The timing of this informative bombshell – thanks to Elon Musk, the third person most interested in the exclusive and who publicized it by tweeting live during its broadcast – does not seem to be the result of chance. Carlson's visit to Moscow comes as fighting in Ukraine is at a standstill and against a backdrop of growing division in the Republican Party over Putin, the war and aid to Ukraine. Trump has pushed to cut off aid to Ukraine, and the Republican majority that controls the House of Representatives has complied. While many Republicans criticize the Russian president and his invasion, Trump and others have argued that the United States has no interest in helping Ukraine defend itself. Furthermore, Putin's clear toast to Trump's victory in November occurs on the same day that he was informed of Joe Biden's memory limitations, a fact that may further undermine his support among his voters.
Media related to the Kremlin heated up the expectation generated by the interview on social networks, distorting information from the weekly Newsweek according to which Carlson could be sanctioned by the EU for interviewing the Kremlin leader.

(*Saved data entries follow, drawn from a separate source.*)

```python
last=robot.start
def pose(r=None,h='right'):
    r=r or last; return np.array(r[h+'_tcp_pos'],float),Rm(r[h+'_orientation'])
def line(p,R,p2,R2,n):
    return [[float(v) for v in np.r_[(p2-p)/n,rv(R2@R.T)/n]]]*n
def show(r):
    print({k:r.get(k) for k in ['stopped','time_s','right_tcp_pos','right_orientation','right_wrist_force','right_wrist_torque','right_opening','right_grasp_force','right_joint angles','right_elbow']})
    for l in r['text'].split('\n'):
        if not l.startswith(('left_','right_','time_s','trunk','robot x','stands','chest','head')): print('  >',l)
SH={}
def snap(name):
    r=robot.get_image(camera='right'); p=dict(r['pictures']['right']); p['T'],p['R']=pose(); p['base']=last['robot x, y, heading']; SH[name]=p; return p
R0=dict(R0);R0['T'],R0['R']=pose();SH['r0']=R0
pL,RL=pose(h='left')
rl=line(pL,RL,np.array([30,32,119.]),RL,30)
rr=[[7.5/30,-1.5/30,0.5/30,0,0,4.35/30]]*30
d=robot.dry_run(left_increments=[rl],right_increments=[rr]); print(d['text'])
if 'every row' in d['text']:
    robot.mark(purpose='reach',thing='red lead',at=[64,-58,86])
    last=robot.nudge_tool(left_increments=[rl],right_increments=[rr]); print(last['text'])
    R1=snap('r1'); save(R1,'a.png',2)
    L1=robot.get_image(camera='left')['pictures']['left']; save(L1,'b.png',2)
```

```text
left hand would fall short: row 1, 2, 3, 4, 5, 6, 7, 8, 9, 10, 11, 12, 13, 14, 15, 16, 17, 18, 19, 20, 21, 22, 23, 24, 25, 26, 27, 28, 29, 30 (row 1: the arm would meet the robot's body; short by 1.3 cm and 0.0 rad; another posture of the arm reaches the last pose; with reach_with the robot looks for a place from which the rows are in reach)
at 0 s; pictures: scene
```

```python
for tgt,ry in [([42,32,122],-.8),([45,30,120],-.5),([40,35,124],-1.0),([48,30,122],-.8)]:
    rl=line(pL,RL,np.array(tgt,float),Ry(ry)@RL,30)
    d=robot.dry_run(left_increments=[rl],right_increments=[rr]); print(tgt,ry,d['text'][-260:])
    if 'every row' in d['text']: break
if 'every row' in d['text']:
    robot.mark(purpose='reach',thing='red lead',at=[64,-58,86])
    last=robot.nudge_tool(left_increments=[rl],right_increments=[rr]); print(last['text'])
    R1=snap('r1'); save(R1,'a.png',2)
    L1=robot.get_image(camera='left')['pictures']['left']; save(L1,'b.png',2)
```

In statements to the magazine, MEP Guy Verhofstadt, who has asked that the EU consider imposing a “travel ban” on whom he defines as the spokesperson for Donald Trump and Putin, is in favor of this. “As Putin is a war criminal and the EU sanctions all those who help him in this endeavour, it seems logical that the External Action Service will also examine his case,” Verhofstadt told the publication. Pro-Kremlin journalists have attributed to the EU what is nothing more than the point of view of a member of the European Parliament.